- Chaghan Location within Iran
- Coordinates: 28°12′20″N 53°41′53″E﻿ / ﻿28.20556°N 53.69806°E
- Country: Iran
- Province: Fars
- County: Juyom
- District: Central
- Rural District: Chaghan

Population (2016)
- • Total: 1,630
- Time zone: UTC+3:30 (IRST)

= Chaghan =

Village in Fars province, Iran

Chaghan (چغان) (Note: Also romanized as Chaghān and Choghān) is a village in, and the capital of, Chaghan Rural District of the Central District (Note: Formerly Juyom District of Larestan County) of Juyom County, Fars province, Iran.

==Demographics==
===Population===
At the time of the 2006 National Census, the village's population was 1,108 in 197 households, when it was in Harm Rural District of Juyom District (Note: Renamed the Central District of Juyom County) in Larestan County. (Note: Formerly Lar County) The following census in 2011 counted 1,209 people in 301 households.

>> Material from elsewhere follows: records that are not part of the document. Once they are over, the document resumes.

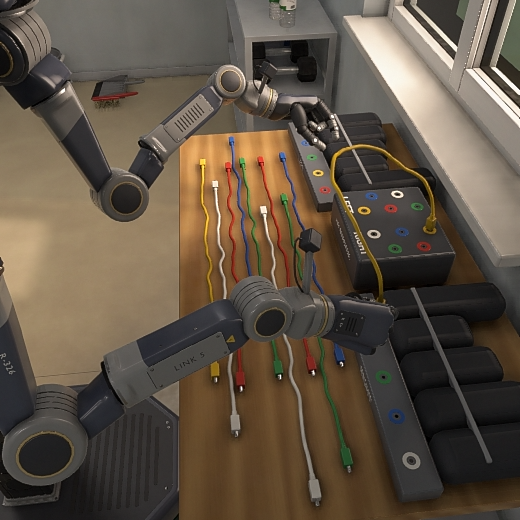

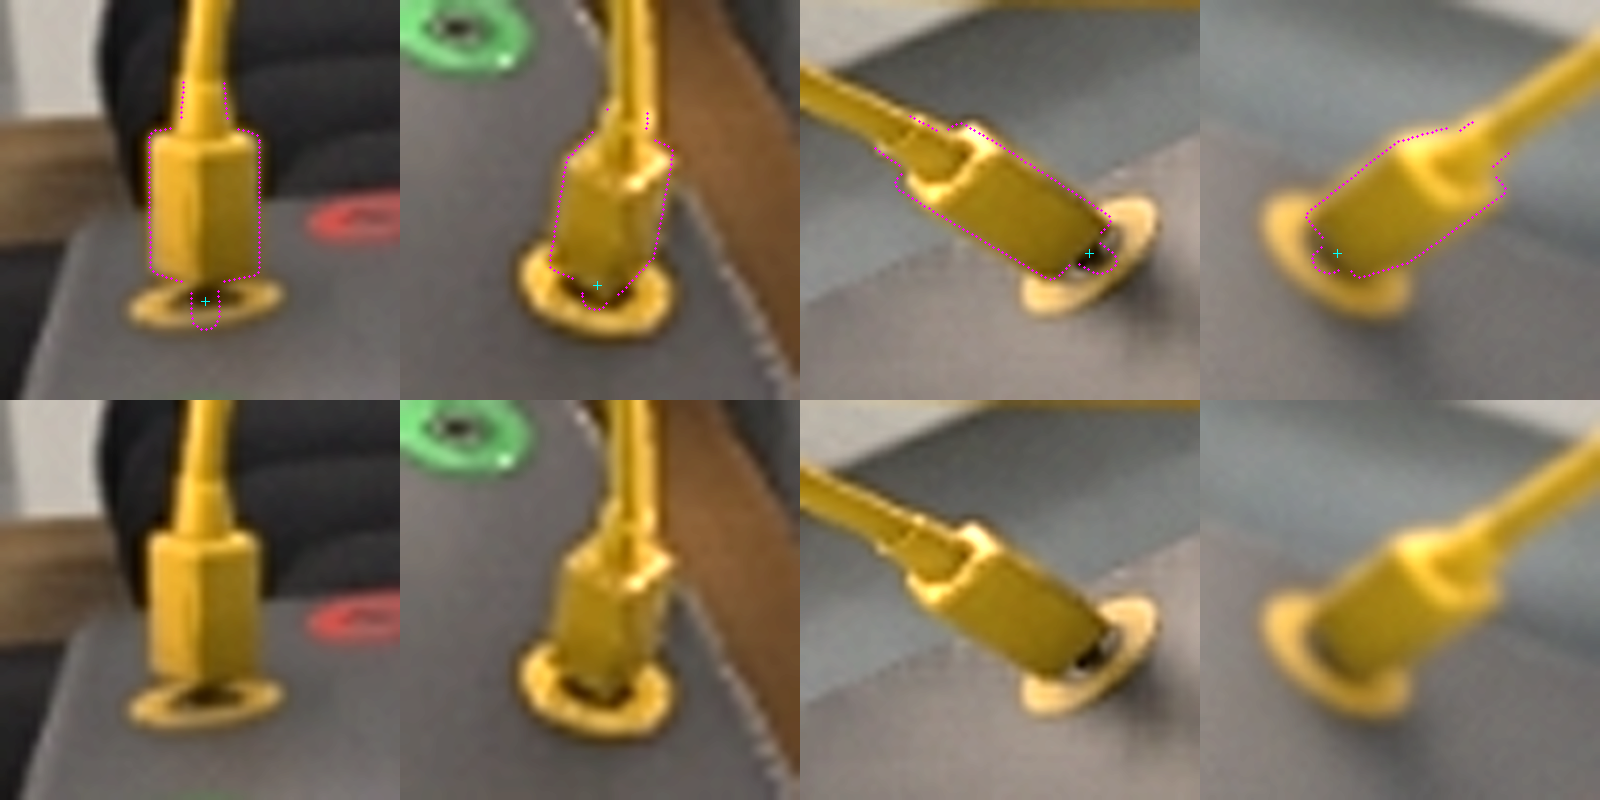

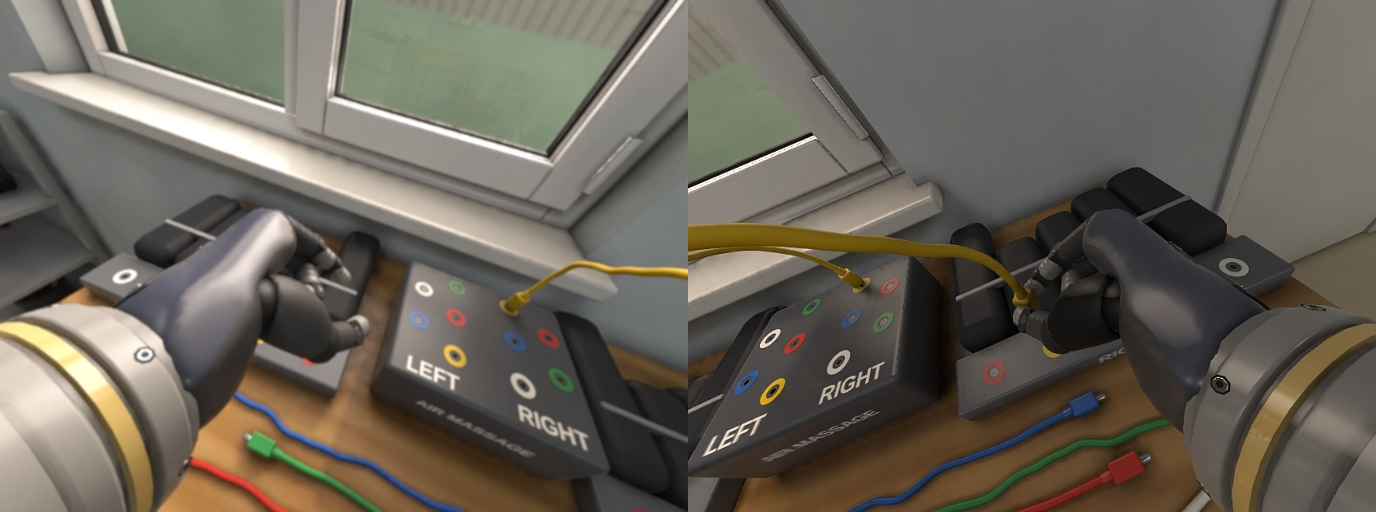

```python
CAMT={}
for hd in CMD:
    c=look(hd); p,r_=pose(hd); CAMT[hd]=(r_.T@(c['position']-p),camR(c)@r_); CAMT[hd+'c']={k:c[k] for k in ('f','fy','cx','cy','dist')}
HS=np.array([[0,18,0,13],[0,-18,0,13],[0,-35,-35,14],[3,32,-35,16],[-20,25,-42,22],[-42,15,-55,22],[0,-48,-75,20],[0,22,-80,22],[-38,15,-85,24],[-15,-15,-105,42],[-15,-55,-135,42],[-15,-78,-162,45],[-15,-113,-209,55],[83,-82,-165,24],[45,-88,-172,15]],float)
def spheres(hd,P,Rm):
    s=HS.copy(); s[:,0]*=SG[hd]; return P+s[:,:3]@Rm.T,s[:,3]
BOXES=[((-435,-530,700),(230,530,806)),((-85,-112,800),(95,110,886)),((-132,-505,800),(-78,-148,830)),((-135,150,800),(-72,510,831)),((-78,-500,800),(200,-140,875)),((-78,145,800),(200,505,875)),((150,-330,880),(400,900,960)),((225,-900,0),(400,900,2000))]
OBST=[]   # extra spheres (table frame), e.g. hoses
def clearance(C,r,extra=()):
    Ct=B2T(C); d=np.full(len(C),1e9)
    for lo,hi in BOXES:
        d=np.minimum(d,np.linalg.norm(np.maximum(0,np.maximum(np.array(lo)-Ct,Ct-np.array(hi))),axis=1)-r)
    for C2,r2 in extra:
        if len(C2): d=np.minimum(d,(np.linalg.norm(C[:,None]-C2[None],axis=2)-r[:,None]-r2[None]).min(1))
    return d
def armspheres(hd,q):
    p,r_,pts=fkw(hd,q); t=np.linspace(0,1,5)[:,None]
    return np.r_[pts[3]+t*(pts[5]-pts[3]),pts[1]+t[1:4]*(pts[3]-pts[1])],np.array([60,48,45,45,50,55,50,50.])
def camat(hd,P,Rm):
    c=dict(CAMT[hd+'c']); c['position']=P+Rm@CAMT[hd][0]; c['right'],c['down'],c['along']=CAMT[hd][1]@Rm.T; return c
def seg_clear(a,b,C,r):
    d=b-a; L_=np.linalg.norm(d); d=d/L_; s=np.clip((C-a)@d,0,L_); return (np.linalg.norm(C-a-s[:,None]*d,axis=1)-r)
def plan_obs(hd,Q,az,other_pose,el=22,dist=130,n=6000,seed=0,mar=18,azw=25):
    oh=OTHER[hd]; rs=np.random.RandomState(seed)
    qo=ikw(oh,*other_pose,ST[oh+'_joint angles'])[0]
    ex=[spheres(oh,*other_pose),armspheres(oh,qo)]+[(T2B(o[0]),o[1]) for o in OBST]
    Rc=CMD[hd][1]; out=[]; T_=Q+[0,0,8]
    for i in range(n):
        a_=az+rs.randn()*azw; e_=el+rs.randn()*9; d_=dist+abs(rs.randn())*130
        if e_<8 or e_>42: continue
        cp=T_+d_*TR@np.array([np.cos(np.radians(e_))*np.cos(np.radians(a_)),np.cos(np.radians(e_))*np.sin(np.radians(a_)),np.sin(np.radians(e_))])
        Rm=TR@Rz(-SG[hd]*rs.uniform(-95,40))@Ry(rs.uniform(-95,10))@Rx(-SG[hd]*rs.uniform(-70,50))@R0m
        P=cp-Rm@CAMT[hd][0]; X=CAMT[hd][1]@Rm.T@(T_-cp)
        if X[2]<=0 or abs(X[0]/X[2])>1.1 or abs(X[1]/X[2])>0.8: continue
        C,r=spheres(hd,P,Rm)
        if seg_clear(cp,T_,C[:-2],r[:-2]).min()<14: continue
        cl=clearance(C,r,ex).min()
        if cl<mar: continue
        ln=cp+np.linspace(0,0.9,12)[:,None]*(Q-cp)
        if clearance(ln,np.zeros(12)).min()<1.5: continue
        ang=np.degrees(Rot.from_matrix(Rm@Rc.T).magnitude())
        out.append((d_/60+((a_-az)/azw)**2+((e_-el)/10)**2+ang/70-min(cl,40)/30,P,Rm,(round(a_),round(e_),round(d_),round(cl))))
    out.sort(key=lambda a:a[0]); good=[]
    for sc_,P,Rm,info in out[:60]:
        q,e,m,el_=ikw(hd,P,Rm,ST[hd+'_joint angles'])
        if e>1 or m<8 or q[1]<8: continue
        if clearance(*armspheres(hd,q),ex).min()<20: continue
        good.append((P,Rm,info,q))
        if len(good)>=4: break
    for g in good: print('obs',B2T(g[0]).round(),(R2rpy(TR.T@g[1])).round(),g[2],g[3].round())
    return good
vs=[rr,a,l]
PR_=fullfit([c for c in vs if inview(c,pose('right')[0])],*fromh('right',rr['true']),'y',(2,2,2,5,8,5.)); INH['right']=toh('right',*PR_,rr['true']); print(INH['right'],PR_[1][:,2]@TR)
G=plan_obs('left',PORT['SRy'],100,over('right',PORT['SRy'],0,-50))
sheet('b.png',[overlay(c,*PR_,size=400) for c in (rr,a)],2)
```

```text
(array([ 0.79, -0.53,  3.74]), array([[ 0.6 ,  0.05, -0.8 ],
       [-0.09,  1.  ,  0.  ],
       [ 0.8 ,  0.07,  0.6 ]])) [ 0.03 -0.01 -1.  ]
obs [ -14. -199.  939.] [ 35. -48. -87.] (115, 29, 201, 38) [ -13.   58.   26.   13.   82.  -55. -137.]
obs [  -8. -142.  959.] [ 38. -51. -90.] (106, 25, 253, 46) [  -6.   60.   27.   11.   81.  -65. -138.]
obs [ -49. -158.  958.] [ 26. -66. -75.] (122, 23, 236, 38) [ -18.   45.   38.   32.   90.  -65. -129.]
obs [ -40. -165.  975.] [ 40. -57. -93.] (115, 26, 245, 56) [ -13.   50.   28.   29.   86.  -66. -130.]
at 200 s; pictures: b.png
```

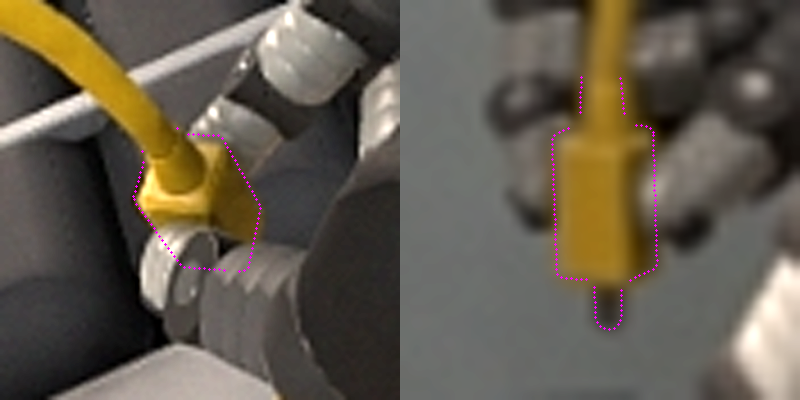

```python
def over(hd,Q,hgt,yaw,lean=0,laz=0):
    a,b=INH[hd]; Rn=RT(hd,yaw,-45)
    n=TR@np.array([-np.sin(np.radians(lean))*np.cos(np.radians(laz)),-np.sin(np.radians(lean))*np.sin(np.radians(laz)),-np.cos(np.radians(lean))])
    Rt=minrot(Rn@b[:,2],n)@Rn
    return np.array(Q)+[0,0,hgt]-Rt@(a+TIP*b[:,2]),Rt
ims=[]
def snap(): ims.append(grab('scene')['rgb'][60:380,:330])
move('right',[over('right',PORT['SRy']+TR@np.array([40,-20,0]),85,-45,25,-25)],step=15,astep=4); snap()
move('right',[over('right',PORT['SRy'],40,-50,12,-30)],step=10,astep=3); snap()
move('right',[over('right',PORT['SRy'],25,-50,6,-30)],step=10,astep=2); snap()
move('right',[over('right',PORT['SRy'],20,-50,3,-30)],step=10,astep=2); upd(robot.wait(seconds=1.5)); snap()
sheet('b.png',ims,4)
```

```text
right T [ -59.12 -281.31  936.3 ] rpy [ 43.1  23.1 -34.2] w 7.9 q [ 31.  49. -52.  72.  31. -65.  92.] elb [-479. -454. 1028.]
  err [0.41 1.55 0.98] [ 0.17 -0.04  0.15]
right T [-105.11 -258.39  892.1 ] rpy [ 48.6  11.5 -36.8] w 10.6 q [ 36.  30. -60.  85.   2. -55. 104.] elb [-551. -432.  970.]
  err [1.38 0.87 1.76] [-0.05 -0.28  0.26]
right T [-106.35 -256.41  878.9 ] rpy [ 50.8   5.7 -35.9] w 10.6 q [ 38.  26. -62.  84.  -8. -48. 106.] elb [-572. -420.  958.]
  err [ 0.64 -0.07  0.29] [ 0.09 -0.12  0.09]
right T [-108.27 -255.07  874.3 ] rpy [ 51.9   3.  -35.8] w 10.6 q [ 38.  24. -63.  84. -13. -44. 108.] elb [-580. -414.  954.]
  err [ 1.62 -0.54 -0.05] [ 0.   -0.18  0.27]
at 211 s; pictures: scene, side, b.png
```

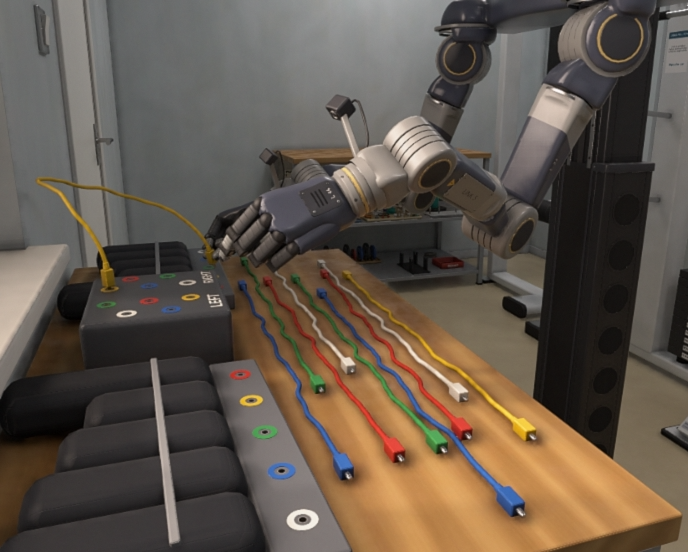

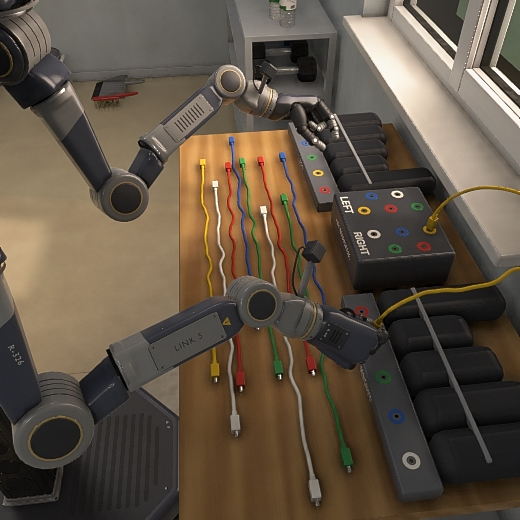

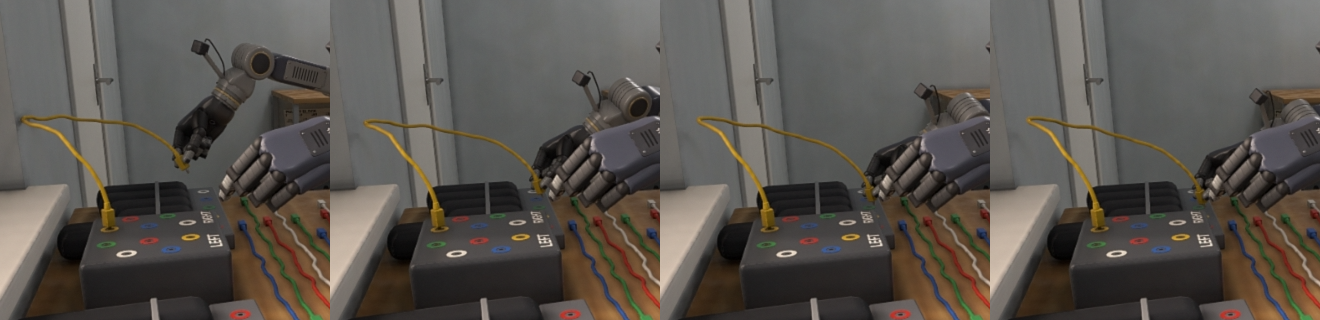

The 2016 census measured the population of the village as 1,630 people in 394 households.

After the census, the district was separated from the county in the establishment of Juyom County and renamed the Central District. The rural district was transferred to the new Harm District, and Chaghan was transferred to Chaghan Rural District created in the Central District.